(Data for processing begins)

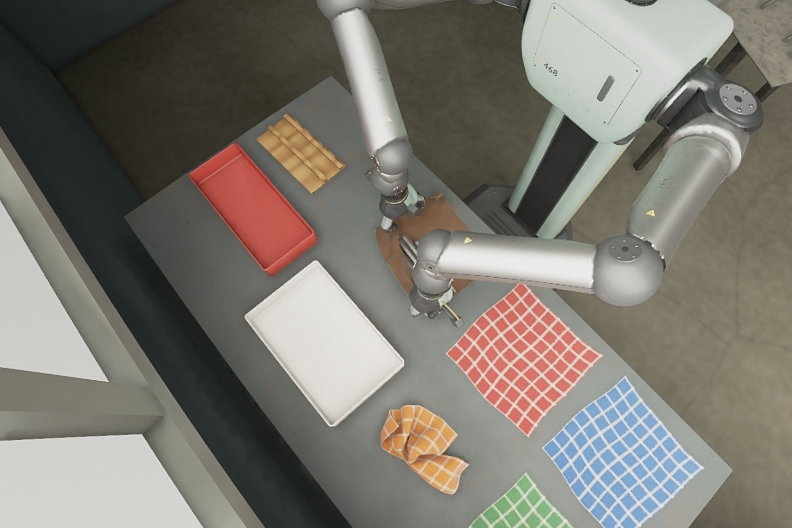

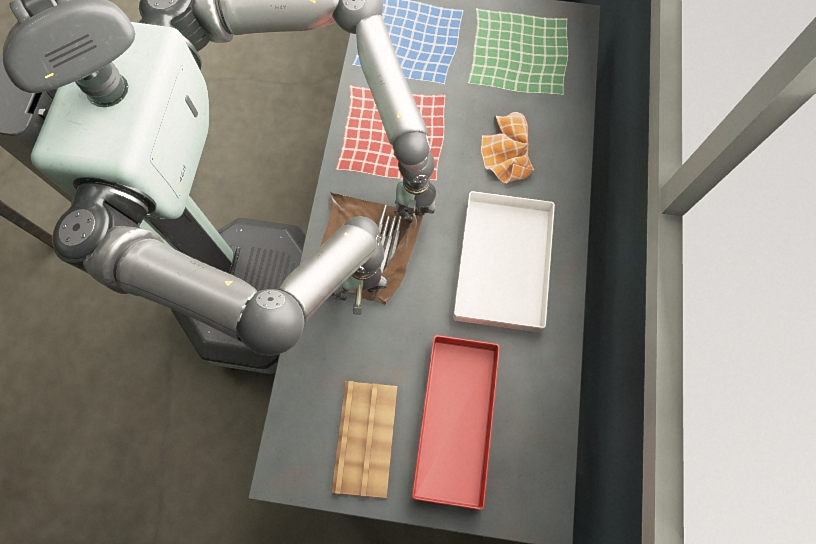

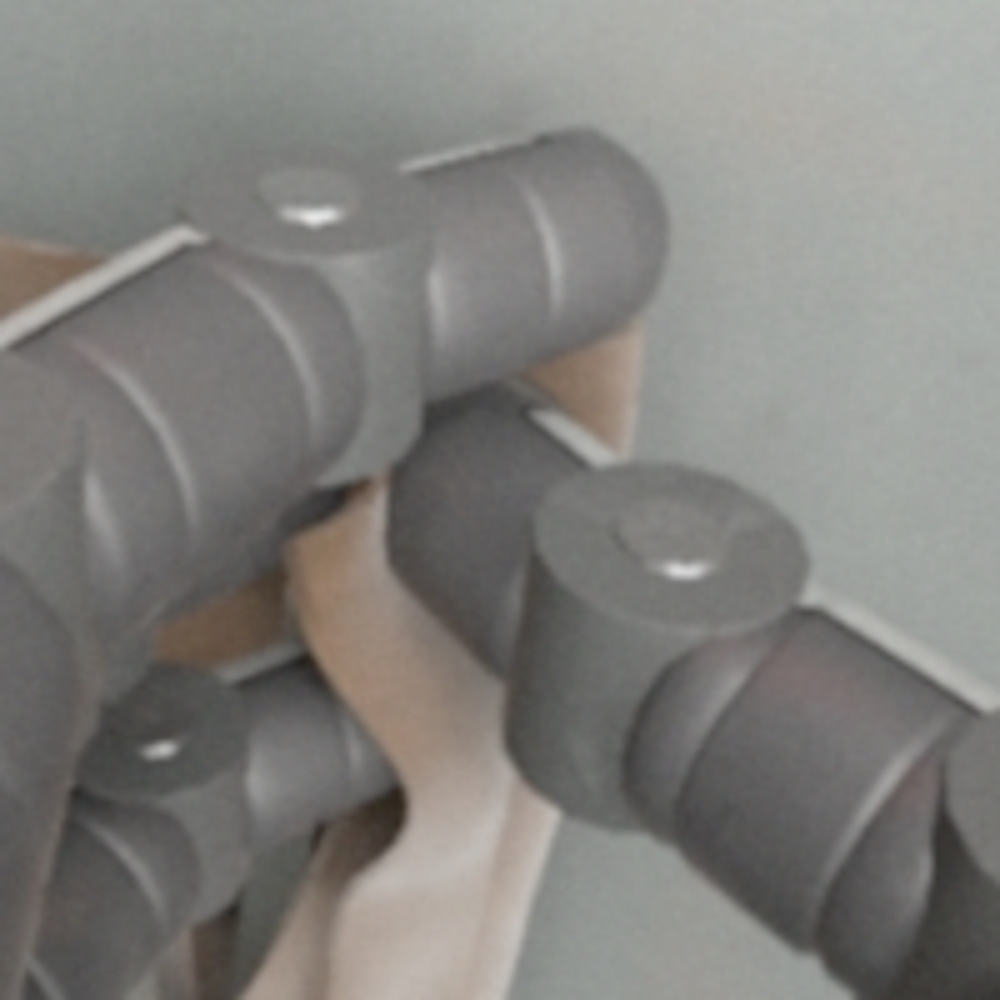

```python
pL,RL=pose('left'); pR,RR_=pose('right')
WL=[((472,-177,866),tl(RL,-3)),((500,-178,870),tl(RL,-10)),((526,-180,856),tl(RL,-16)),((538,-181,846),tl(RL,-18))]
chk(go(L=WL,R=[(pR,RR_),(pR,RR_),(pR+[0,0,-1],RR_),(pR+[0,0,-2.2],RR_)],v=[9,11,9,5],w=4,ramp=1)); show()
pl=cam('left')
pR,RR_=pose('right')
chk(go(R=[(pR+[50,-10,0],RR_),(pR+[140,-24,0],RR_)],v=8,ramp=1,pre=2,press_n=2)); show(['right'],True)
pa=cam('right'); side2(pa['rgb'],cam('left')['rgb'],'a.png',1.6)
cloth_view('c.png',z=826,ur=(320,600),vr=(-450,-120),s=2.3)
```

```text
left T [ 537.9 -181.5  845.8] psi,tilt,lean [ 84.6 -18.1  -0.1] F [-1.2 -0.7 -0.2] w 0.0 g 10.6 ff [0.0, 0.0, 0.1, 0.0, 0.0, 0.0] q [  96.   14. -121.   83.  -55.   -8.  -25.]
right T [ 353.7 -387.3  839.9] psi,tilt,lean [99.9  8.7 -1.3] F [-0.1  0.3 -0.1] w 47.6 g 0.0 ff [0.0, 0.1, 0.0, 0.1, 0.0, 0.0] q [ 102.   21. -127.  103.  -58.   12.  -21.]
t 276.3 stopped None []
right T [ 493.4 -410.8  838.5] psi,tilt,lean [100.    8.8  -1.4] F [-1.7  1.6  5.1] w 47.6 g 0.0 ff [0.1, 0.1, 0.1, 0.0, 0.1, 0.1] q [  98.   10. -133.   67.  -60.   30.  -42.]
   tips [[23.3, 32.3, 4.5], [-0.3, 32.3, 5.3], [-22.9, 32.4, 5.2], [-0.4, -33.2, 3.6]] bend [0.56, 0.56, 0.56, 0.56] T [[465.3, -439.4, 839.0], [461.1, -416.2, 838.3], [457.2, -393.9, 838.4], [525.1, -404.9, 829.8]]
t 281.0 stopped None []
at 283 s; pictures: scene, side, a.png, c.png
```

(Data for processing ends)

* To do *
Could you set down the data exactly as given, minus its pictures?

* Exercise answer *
```python
pL,RL=pose('left'); pR,RR_=pose('right')
WL=[((472,-177,866),tl(RL,-3)),((500,-178,870),tl(RL,-10)),((526,-180,856),tl(RL,-16)),((538,-181,846),tl(RL,-18))]
chk(go(L=WL,R=[(pR,RR_),(pR,RR_),(pR+[0,0,-1],RR_),(pR+[0,0,-2.2],RR_)],v=[9,11,9,5],w=4,ramp=1)); show()
pl=cam('left')
pR,RR_=pose('right')
chk(go(R=[(pR+[50,-10,0],RR_),(pR+[140,-24,0],RR_)],v=8,ramp=1,pre=2,press_n=2)); show(['right'],True)
pa=cam('right'); side2(pa['rgb'],cam('left')['rgb'],'a.png',1.6)
cloth_view('c.png',z=826,ur=(320,600),vr=(-450,-120),s=2.3)
```

```text
left T [ 537.9 -181.5  845.8] psi,tilt,lean [ 84.6 -18.1  -0.1] F [-1.2 -0.7 -0.2] w 0.0 g 10.6 ff [0.0, 0.0, 0.1, 0.0, 0.0, 0.0] q [  96.   14. -121.   83.  -55.   -8.  -25.]
right T [ 353.7 -387.3  839.9] psi,tilt,lean [99.9  8.7 -1.3] F [-0.1  0.3 -0.1] w 47.6 g 0.0 ff [0.0, 0.1, 0.0, 0.1, 0.0, 0.0] q [ 102.   21. -127.  103.  -58.   12.  -21.]
t 276.3 stopped None []
right T [ 493.4 -410.8  838.5] psi,tilt,lean [100.    8.8  -1.4] F [-1.7  1.6  5.1] w 47.6 g 0.0 ff [0.1, 0.1, 0.1, 0.0, 0.1, 0.1] q [  98.   10. -133.   67.  -60.   30.  -42.]
   tips [[23.3, 32.3, 4.5], [-0.3, 32.3, 5.3], [-22.9, 32.4, 5.2], [-0.4, -33.2, 3.6]] bend [0.56, 0.56, 0.56, 0.56] T [[465.3, -439.4, 839.0], [461.1, -416.2, 838.3], [457.2, -393.9, 838.4], [525.1, -404.9, 829.8]]
t 281.0 stopped None []
at 283 s; pictures: scene, side, a.png, c.png
```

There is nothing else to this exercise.